(urth) BSG Spoiler vs Wolfe

James Wynn crushtv at gmail.com
Wed Mar 25 09:22:07 PDT 2009

>Baltar starts out as very much as if Wolfe had written him.
>His relationships are based solely on the sex that his money
>and fame can get him.  In the end he grows a lot through
>his relationship(s). He is a better man for them.

I find no support for this. If he grows, I don't see it occurring through 
his sexual relationships. Possibly, he has (if he has) through other events 
and by managing to focus less on sex.

One of the advantages of Wolfe's character development over that in BSG is 
that he is quite overt in portraying the limits of potential character 
development through mere sexual encounters. It's the difference between the 
perspective of a middle-aged and older man and a bunch of Hollywood 

 >Which Wolfean protagonist can say the same?  Sev?  Silk?  Latro?

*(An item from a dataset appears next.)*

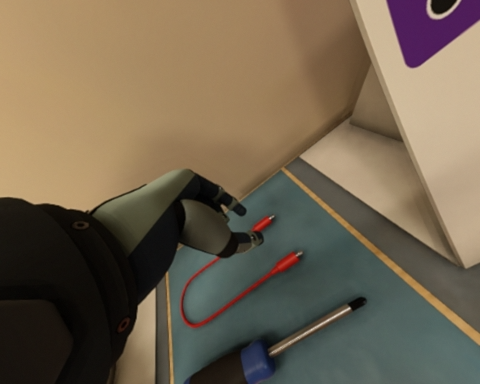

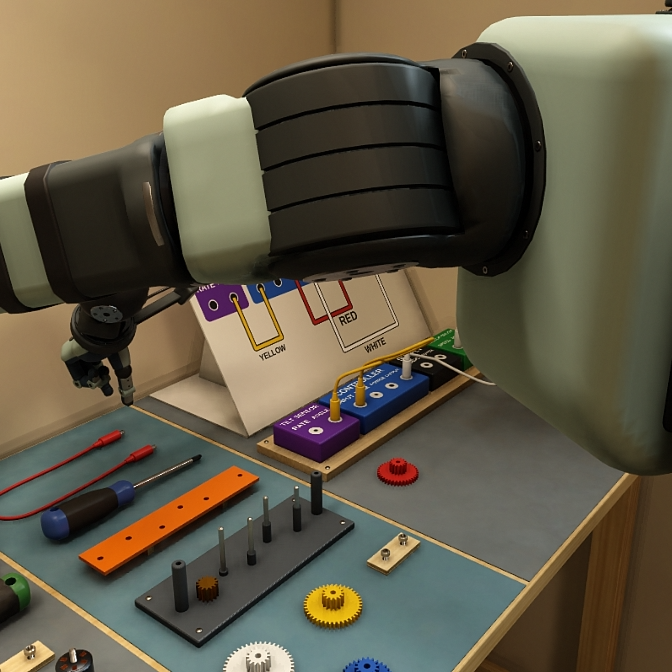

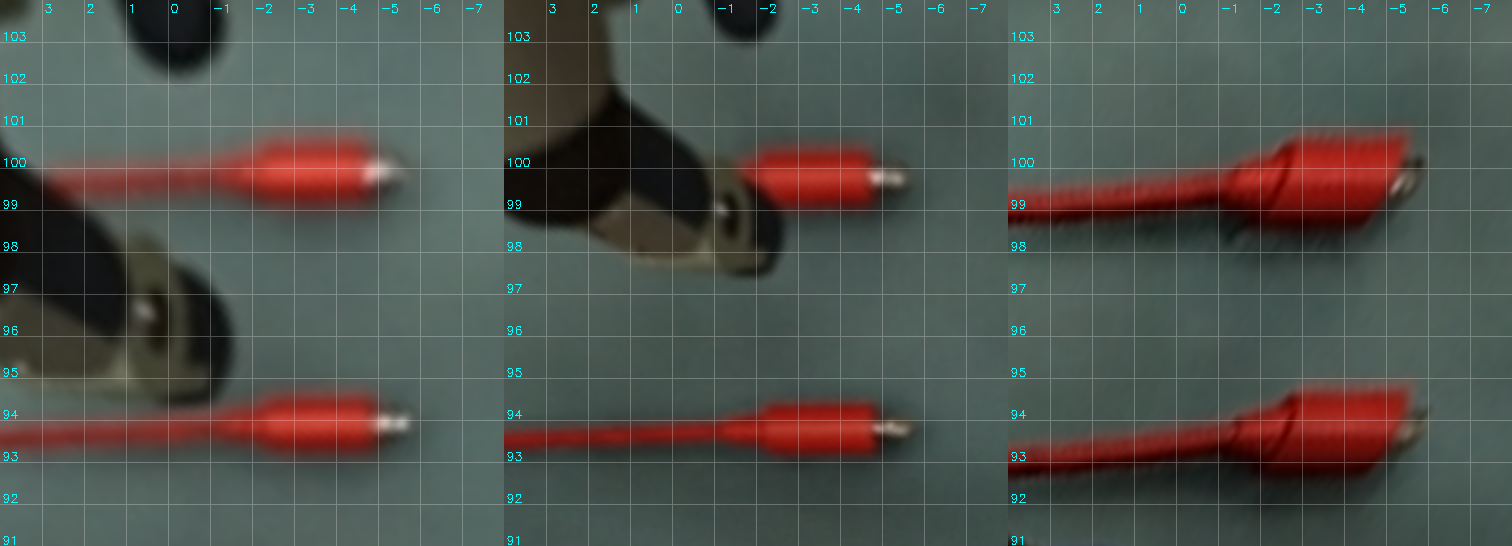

Arguably all of them and more. Redemption through _love_ is a major common 
theme of Wolfe's works.

>>For example, while the sexual relationship between
>>the characters in "Counting Cats In Zanzibar" is realistic,
>>the setting is bizarrely unconventional.

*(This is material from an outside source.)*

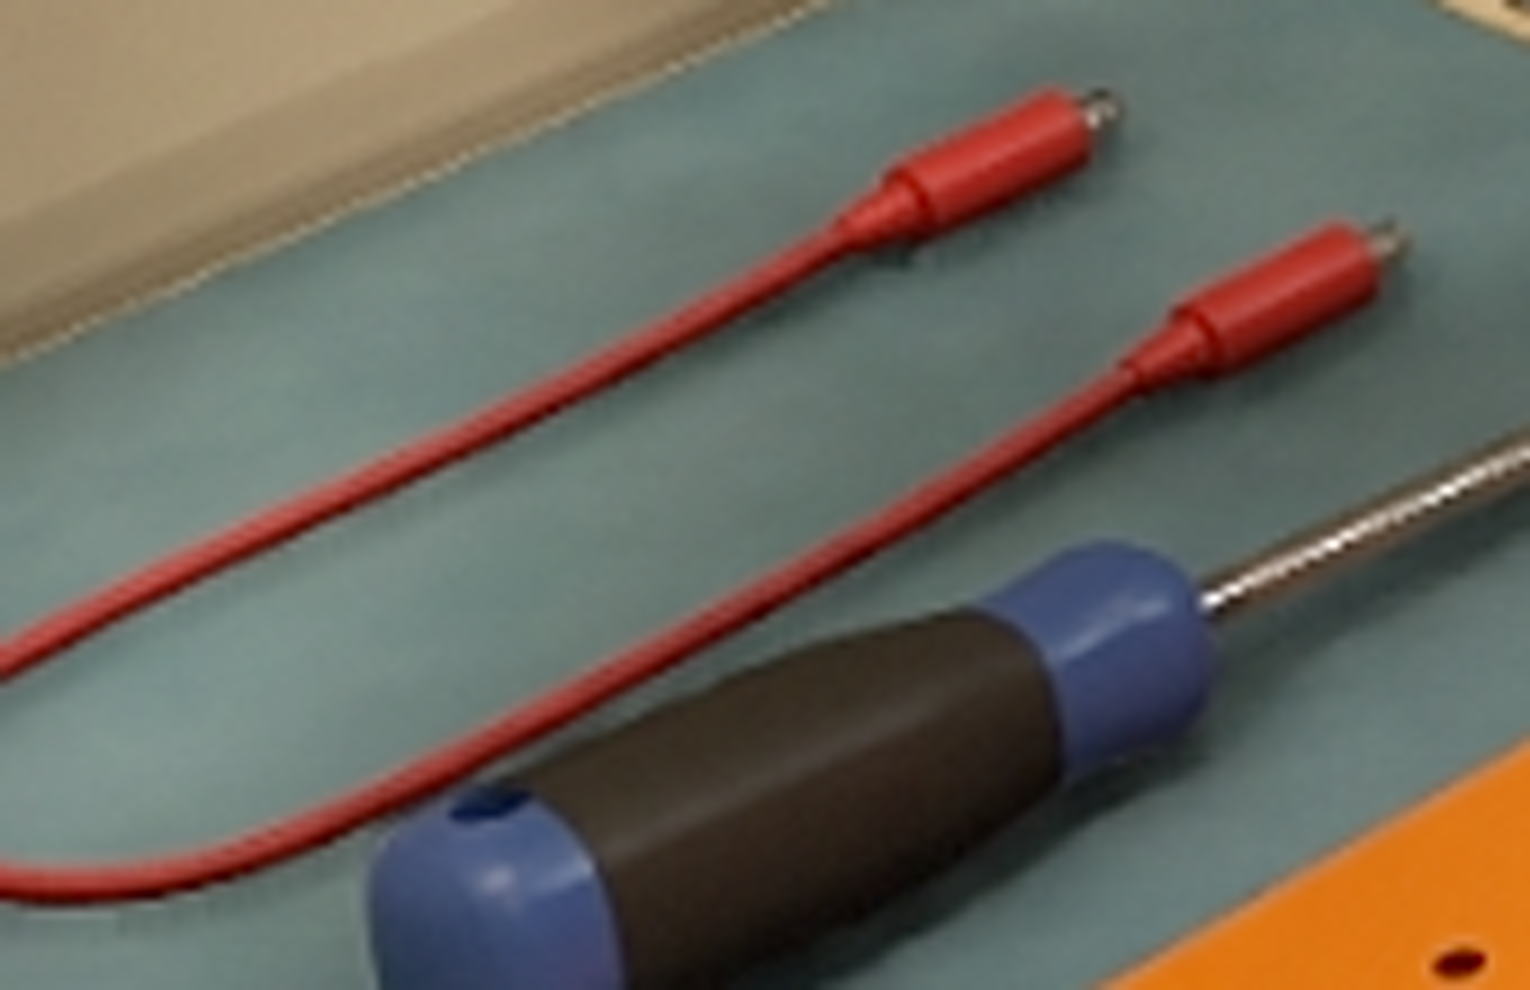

>Short stories should be left aside.
>The sort of character-development-through-a-sexual-relationship
>I'm referring to takes more time than a typical short story has.

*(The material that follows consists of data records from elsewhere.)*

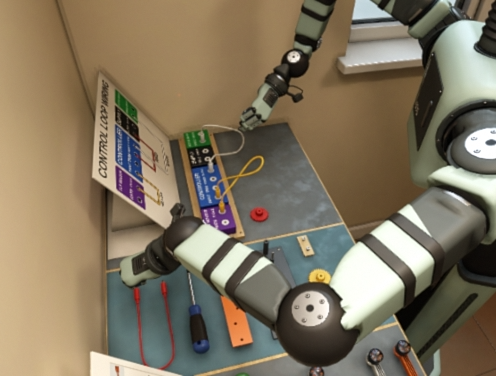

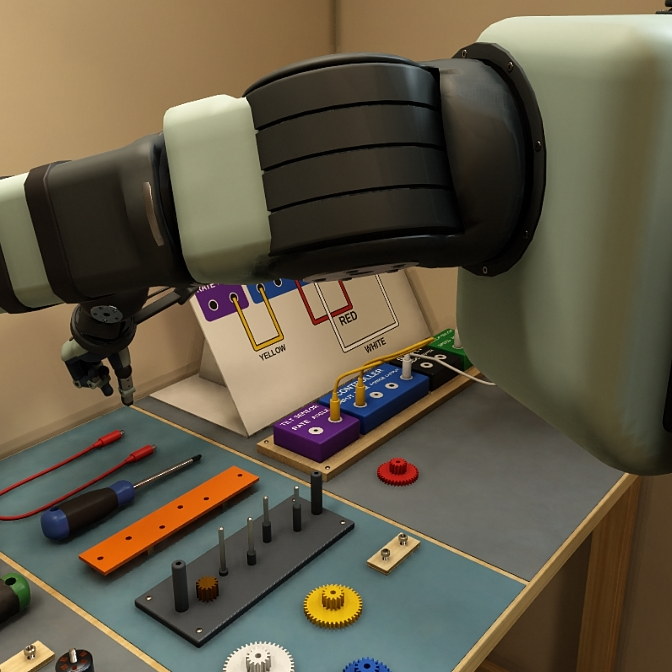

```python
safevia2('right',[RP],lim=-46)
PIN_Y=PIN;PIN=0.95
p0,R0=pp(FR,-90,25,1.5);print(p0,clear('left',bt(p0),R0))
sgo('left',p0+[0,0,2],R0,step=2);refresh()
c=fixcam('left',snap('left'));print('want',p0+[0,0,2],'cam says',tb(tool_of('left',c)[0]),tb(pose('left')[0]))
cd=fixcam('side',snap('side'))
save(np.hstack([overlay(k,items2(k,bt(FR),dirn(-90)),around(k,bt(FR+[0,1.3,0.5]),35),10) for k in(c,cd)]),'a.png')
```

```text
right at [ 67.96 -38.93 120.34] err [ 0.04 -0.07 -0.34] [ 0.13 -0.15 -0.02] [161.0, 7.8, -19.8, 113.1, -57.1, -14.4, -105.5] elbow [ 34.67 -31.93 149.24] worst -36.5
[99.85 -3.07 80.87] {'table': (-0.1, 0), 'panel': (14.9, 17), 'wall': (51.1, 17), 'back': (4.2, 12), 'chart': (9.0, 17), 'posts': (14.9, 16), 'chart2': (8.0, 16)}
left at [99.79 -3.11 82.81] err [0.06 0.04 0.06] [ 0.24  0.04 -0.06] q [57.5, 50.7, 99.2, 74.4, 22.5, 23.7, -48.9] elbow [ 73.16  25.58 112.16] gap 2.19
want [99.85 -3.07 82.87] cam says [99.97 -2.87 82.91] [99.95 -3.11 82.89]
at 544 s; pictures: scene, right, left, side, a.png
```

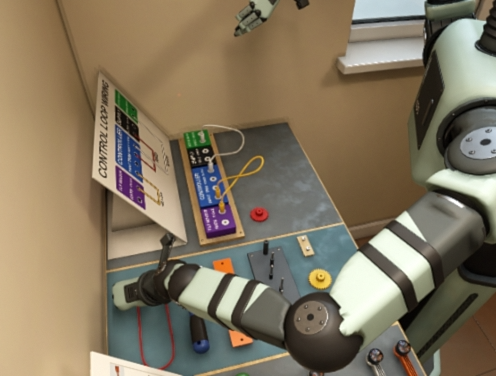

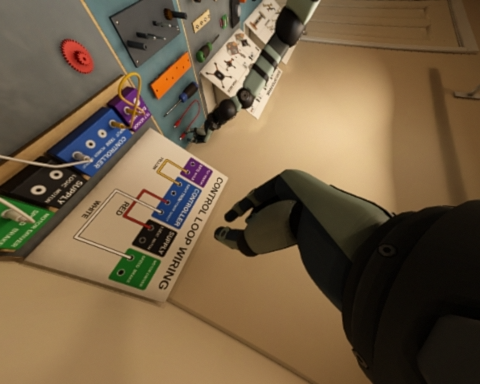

This makes no sense to me. The story arcs in the finale required far less 
"character-development-through-a-sexual-relationship" than just about any of 
Wolfe's short stories.

>>But your original statement that "In Wolfe people apparently have sex to 
>>show what bad people they are, >>and suffer for it later" is simply not 
>>based on...well, anything that I can see.

>There were some destructive ("bad") relationships, too.
>That happens.  Wolfe knows that.
>He just seems uninterested in portraying any good ones.
>Severian/Jolenta - Sev as date-rapist

Once again, this *does* seem intended to show to show Sev in a bad light. As 
opposed to the neutral light (at worst) shown on Starbuck's and Roslin's 
seedy sexual adventures.

>Silk/Hyacinth - Silk loves unworthy woman, kills self over it

Errr...no. He kills himself when she *dies*. After she meets Silk, she only 
has sex with other people out of loyalty to him--to protect or aid him. 
Compare this to Ellen Tigh who commits adultery as often as she can out of 
boredom or manipulative cruelty--she is from beginning to end a 
manipulative, cruel person for whom sex is rarely anything but some kind of 
poison...including for Saul (as Adama attests early on).

>Baldanders/little boy - homosexual child molestation

Perhaps this is going on.  Perhaps not.

>Able/Dsiri - romantic love points in the wrong direction, and he is less 
>for having it

You're just trying to stir things up right? You don't really intend to 
defend this position, right? It is so off track, I can't imagine where to 
begin in order to correct you. You should put a </snark> tag after this. 
People might think you really have no ability to appreciate what's going on 
in a Wolfe story.

>There are Doors - have sex and die

In TAD sex is truly an existential event and it requires far more sexual 
development than the drunken encounters that so typically occur in BSG.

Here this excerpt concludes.